Novel Nanochannel-Based Electrochemical miRNA Biosensors for Disease Diagnosis
Micro RNAs (miRNA) are short RNA fragments (19 – 22 nucleotides) that are tasked with the control of gene expression in several physiological processes. Recent studies have associated changes in specific miRNA concentrations in the serum with several diseases, such as cancer, pregnancy disorders, etc. Importantly, these changes are evident at early stages of the diseases, which heralds their use as potential biomarkers for early detection.
Major obstacles restricting their research and application are the extremely low miRNA concentrations in the serum and lack of adequate detection and quantification techniques. The traditional methods of cloning and Northern Blotting lack the required sensitivity, while newer and more sensitive methods such as microarray analysis and RT-PCR, are hindered by the small size of the miRNAs that complicate the analysis. Furthermore, the above methods are labour intensive and require highly specialised skills and facilities.
Hence, there is a strong need for simple and sensitive techniques for miRNA quantification. We have developed a novel electrochemical biosensing platform utilising nanoporous membranes, which exploit nanochannel blockage upon analyte binding for sensitive detection (see figure).

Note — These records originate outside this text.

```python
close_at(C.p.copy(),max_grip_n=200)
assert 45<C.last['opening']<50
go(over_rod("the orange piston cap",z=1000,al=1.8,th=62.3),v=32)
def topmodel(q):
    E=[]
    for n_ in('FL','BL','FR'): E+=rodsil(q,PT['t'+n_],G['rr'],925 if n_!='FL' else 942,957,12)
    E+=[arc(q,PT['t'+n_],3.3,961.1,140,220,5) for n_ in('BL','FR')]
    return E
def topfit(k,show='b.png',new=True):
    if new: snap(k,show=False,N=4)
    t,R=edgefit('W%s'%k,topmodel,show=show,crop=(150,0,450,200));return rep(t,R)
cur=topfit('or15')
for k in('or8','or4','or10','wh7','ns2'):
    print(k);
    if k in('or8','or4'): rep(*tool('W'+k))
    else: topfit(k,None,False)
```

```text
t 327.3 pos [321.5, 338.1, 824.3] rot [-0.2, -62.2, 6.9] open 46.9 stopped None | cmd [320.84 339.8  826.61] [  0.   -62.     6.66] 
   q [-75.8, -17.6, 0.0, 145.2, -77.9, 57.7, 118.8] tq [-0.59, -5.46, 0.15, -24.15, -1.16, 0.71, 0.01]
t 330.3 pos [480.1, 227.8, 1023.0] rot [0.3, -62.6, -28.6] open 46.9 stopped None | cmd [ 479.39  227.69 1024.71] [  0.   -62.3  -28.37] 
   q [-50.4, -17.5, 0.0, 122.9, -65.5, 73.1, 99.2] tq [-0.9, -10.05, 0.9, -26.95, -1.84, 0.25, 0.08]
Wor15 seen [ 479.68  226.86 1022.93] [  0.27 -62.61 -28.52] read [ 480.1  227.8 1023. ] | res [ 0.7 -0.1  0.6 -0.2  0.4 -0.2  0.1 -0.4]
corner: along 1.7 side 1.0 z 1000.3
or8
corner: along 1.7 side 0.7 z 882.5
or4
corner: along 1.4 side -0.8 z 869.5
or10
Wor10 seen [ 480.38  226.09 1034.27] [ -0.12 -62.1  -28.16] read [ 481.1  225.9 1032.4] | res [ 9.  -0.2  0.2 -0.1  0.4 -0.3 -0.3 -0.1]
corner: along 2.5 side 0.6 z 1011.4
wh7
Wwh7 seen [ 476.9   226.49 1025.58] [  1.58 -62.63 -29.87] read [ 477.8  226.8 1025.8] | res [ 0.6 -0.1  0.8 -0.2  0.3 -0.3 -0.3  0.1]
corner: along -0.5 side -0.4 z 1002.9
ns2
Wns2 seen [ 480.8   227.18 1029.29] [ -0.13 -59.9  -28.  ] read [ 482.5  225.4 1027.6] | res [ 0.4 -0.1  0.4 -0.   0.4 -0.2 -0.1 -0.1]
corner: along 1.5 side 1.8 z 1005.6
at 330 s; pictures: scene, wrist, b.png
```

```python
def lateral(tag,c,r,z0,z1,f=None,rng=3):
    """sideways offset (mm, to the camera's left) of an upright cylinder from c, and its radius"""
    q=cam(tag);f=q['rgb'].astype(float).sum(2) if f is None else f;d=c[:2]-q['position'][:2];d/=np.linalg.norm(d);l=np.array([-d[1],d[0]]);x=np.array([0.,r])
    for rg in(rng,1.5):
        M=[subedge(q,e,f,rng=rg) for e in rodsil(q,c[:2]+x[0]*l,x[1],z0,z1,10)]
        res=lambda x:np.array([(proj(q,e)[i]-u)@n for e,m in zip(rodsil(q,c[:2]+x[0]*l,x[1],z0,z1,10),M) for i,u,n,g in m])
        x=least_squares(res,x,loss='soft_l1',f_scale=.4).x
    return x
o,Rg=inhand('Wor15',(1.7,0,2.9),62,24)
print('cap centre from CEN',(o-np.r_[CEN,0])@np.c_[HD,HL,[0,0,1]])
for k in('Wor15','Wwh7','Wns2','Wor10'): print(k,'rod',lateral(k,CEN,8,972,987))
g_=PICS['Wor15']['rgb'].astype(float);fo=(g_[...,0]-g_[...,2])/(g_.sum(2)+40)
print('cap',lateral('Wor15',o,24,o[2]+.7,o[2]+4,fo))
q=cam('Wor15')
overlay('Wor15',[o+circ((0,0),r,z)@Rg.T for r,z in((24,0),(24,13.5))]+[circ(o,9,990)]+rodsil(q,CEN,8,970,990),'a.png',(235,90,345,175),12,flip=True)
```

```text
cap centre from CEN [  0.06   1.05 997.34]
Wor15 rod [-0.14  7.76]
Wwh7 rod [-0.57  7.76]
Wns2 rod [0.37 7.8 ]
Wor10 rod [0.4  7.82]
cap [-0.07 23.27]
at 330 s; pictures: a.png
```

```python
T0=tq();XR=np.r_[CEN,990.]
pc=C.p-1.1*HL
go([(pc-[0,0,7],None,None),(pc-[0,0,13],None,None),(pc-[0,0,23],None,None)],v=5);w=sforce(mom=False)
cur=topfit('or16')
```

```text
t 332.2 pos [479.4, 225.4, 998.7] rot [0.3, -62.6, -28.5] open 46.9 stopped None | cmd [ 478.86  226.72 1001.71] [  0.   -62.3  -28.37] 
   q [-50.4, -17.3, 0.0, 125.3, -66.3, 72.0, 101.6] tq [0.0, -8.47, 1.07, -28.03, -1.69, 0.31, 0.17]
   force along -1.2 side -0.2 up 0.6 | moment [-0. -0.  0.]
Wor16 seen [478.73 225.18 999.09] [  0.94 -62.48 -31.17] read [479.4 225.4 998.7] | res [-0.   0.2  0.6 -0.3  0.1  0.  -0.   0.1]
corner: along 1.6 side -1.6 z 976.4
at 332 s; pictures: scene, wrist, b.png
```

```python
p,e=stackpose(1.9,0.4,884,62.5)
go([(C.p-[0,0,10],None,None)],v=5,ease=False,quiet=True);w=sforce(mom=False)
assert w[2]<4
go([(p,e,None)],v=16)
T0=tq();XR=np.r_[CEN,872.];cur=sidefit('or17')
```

These biosensors enable simple, sensitive and fast detection of analytes while requiring inexpensive instrumentation and facilities.
The proposed multi-disciplinary study will involve adaptation of our platform for miRNA detection and the testing of various strategies (e.g. polymer amplification) to lower detection limits. The candidate will gain knowledge and experience in working with biomolecules (DNA, PNA, miRNA, etc), nanofabrication, surface functionalisation and characterisation (SEM, FTIR, XPS), latest polymerisation technologies (eATRP) and electrochemical sensing strategies.